Questionner les difficultés qu'éprouvent l'organe juridictionnel et, plus singulièrement le juge, dans le contentieux, reviendrait à interroger d'une manière générale le rôle du juge en Afrique. En effet, quelle que soit la manière dont on envisage le problème du juge en Afrique, on ne peut éviter de partir d'un constat malheureusement très amère : le juge africain, et partant la justice en Afrique, est « en panne ».86(*) Ces auteurs dressent un constat pathétique, mais assez objectif de la situation de la justice au Congo. Une situation que connaît, hélas, la grande majorité des Etats africains. Ce constat n'est pas nouveau et a déjà été établi par de nombreux observateurs qui ont cherché, par de remarquables études, 87(*) à découvrir les causes et à tenter de trouver des remèdes à ce phénomène.
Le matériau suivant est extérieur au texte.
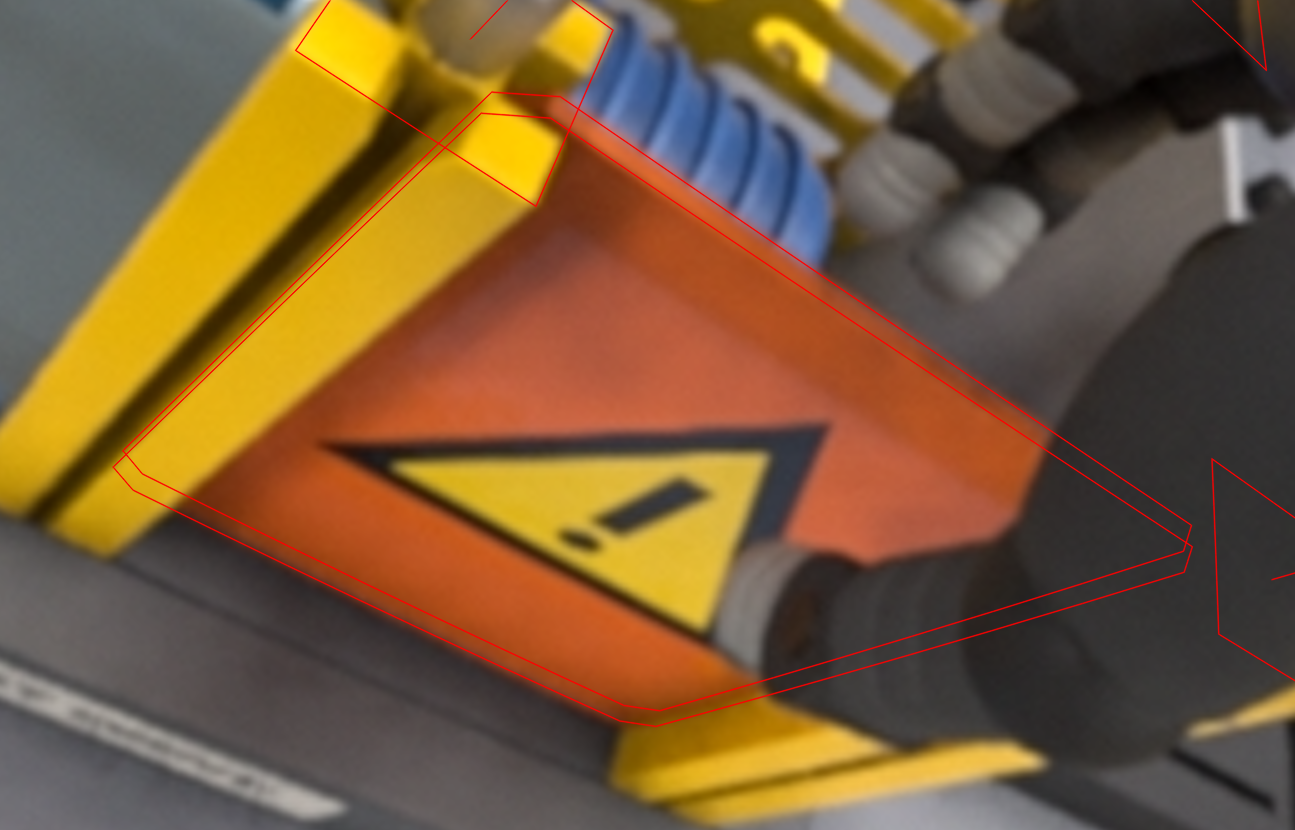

Si nous envisageons d'apporter notre bien modeste contribution à ce problème fort complexe, c'est que, pensons-nous, l'affirmation et l'établissement effectifs de l'Etat de droit au Tchad apparaissent aujourd'hui plus qu'hier comme des impératifs de plus en plus incontournables, alors que paradoxalement, le constat d'un juge et d'une justice qui ne « fonctionne » pas constitue un phénomène qui persiste et qui ne semble pas trouver une issue proche. Mais pourquoi une telle persistance ?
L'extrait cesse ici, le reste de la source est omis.